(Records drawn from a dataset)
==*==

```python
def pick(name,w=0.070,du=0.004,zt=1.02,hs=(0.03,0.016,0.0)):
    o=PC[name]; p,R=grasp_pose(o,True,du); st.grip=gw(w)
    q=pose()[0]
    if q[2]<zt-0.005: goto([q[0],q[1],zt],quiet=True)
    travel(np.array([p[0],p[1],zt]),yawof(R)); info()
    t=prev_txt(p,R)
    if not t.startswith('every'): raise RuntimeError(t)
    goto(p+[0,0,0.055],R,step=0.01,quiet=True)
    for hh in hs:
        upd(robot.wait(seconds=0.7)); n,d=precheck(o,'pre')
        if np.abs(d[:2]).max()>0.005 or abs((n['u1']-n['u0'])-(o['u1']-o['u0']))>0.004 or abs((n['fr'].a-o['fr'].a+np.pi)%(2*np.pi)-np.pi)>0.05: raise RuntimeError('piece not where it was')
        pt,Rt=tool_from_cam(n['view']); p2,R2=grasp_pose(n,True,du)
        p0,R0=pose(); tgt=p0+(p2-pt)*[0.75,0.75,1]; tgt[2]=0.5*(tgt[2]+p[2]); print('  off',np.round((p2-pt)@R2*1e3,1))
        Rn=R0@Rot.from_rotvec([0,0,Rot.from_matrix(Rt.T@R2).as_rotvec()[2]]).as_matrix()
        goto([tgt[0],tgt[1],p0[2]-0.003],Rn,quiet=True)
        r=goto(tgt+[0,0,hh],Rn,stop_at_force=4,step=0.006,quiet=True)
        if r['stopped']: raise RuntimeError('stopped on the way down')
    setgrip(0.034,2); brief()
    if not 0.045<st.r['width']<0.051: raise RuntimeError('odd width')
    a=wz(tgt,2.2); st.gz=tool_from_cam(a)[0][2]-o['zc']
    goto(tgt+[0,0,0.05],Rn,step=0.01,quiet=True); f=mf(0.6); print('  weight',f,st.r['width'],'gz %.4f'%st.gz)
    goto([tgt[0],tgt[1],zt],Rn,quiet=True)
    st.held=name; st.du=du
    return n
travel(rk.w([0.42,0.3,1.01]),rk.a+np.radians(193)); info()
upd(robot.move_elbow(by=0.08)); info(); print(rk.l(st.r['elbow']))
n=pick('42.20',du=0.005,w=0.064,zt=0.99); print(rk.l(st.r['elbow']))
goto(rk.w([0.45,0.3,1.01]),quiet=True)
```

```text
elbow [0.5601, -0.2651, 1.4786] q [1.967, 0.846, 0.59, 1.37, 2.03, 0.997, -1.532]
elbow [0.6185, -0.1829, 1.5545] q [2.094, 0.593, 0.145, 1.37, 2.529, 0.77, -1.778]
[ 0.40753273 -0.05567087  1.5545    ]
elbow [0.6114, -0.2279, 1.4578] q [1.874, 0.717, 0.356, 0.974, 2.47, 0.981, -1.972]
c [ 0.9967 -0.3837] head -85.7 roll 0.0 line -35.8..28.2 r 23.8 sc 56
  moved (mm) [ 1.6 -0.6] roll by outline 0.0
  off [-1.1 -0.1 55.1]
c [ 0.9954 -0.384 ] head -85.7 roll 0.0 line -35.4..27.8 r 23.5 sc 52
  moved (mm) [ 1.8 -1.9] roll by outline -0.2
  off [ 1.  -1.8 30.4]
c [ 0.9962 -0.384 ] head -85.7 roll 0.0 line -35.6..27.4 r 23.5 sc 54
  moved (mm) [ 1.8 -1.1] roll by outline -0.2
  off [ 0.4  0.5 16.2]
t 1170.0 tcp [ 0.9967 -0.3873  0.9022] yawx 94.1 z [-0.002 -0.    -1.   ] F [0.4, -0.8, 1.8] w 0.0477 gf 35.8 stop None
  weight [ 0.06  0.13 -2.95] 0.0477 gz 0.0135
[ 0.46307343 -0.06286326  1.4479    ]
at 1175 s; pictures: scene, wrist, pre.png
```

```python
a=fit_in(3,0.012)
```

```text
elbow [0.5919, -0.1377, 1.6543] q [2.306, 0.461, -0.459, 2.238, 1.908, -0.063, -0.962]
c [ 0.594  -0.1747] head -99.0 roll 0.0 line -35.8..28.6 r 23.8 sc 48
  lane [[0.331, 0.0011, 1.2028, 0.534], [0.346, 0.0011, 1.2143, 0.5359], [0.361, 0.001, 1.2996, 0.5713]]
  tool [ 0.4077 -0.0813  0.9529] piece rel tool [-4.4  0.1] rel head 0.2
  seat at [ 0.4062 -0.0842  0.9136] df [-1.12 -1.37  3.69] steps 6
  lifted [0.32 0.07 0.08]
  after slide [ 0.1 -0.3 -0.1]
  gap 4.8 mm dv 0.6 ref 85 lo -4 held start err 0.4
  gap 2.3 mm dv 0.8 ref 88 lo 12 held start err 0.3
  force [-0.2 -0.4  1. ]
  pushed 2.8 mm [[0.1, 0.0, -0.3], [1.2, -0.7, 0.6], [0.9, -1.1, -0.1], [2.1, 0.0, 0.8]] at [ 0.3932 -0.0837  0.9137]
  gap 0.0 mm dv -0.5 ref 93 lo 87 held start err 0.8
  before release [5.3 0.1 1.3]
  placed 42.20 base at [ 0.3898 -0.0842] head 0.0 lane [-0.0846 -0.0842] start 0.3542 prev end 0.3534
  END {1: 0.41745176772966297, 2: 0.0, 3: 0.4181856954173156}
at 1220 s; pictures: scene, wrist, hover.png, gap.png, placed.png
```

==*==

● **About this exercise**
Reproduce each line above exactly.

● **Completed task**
```python
def pick(name,w=0.070,du=0.004,zt=1.02,hs=(0.03,0.016,0.0)):
    o=PC[name]; p,R=grasp_pose(o,True,du); st.grip=gw(w)
    q=pose()[0]
    if q[2]<zt-0.005: goto([q[0],q[1],zt],quiet=True)
    travel(np.array([p[0],p[1],zt]),yawof(R)); info()
    t=prev_txt(p,R)
    if not t.startswith('every'): raise RuntimeError(t)
    goto(p+[0,0,0.055],R,step=0.01,quiet=True)
    for hh in hs:
        upd(robot.wait(seconds=0.7)); n,d=precheck(o,'pre')
        if np.abs(d[:2]).max()>0.005 or abs((n['u1']-n['u0'])-(o['u1']-o['u0']))>0.004 or abs((n['fr'].a-o['fr'].a+np.pi)%(2*np.pi)-np.pi)>0.05: raise RuntimeError('piece not where it was')
        pt,Rt=tool_from_cam(n['view']); p2,R2=grasp_pose(n,True,du)
        p0,R0=pose(); tgt=p0+(p2-pt)*[0.75,0.75,1]; tgt[2]=0.5*(tgt[2]+p[2]); print('  off',np.round((p2-pt)@R2*1e3,1))
        Rn=R0@Rot.from_rotvec([0,0,Rot.from_matrix(Rt.T@R2).as_rotvec()[2]]).as_matrix()
        goto([tgt[0],tgt[1],p0[2]-0.003],Rn,quiet=True)
        r=goto(tgt+[0,0,hh],Rn,stop_at_force=4,step=0.006,quiet=True)
        if r['stopped']: raise RuntimeError('stopped on the way down')
    setgrip(0.034,2); brief()
    if not 0.045<st.r['width']<0.051: raise RuntimeError('odd width')
    a=wz(tgt,2.2); st.gz=tool_from_cam(a)[0][2]-o['zc']
    goto(tgt+[0,0,0.05],Rn,step=0.01,quiet=True); f=mf(0.6); print('  weight',f,st.r['width'],'gz %.4f'%st.gz)
    goto([tgt[0],tgt[1],zt],Rn,quiet=True)
    st.held=name; st.du=du
    return n
travel(rk.w([0.42,0.3,1.01]),rk.a+np.radians(193)); info()
upd(robot.move_elbow(by=0.08)); info(); print(rk.l(st.r['elbow']))
n=pick('42.20',du=0.005,w=0.064,zt=0.99); print(rk.l(st.r['elbow']))
goto(rk.w([0.45,0.3,1.01]),quiet=True)
```

```text
elbow [0.5601, -0.2651, 1.4786] q [1.967, 0.846, 0.59, 1.37, 2.03, 0.997, -1.532]
elbow [0.6185, -0.1829, 1.5545] q [2.094, 0.593, 0.145, 1.37, 2.529, 0.77, -1.778]
[ 0.40753273 -0.05567087  1.5545    ]
elbow [0.6114, -0.2279, 1.4578] q [1.874, 0.717, 0.356, 0.974, 2.47, 0.981, -1.972]
c [ 0.9967 -0.3837] head -85.7 roll 0.0 line -35.8..28.2 r 23.8 sc 56
  moved (mm) [ 1.6 -0.6] roll by outline 0.0
  off [-1.1 -0.1 55.1]
c [ 0.9954 -0.384 ] head -85.7 roll 0.0 line -35.4..27.8 r 23.5 sc 52
  moved (mm) [ 1.8 -1.9] roll by outline -0.2
  off [ 1.  -1.8 30.4]
c [ 0.9962 -0.384 ] head -85.7 roll 0.0 line -35.6..27.4 r 23.5 sc 54
  moved (mm) [ 1.8 -1.1] roll by outline -0.2
  off [ 0.4  0.5 16.2]
t 1170.0 tcp [ 0.9967 -0.3873  0.9022] yawx 94.1 z [-0.002 -0.    -1.   ] F [0.4, -0.8, 1.8] w 0.0477 gf 35.8 stop None
  weight [ 0.06  0.13 -2.95] 0.0477 gz 0.0135
[ 0.46307343 -0.06286326  1.4479    ]
at 1175 s; pictures: scene, wrist, pre.png
```

```python
a=fit_in(3,0.012)
```

```text
elbow [0.5919, -0.1377, 1.6543] q [2.306, 0.461, -0.459, 2.238, 1.908, -0.063, -0.962]
c [ 0.594  -0.1747] head -99.0 roll 0.0 line -35.8..28.6 r 23.8 sc 48
  lane [[0.331, 0.0011, 1.2028, 0.534], [0.346, 0.0011, 1.2143, 0.5359], [0.361, 0.001, 1.2996, 0.5713]]
  tool [ 0.4077 -0.0813  0.9529] piece rel tool [-4.4  0.1] rel head 0.2
  seat at [ 0.4062 -0.0842  0.9136] df [-1.12 -1.37  3.69] steps 6
  lifted [0.32 0.07 0.08]
  after slide [ 0.1 -0.3 -0.1]
  gap 4.8 mm dv 0.6 ref 85 lo -4 held start err 0.4
  gap 2.3 mm dv 0.8 ref 88 lo 12 held start err 0.3
  force [-0.2 -0.4  1. ]
  pushed 2.8 mm [[0.1, 0.0, -0.3], [1.2, -0.7, 0.6], [0.9, -1.1, -0.1], [2.1, 0.0, 0.8]] at [ 0.3932 -0.0837  0.9137]
  gap 0.0 mm dv -0.5 ref 93 lo 87 held start err 0.8
  before release [5.3 0.1 1.3]
  placed 42.20 base at [ 0.3898 -0.0842] head 0.0 lane [-0.0846 -0.0842] start 0.3542 prev end 0.3534
  END {1: 0.41745176772966297, 2: 0.0, 3: 0.4181856954173156}
at 1220 s; pictures: scene, wrist, hover.png, gap.png, placed.png
```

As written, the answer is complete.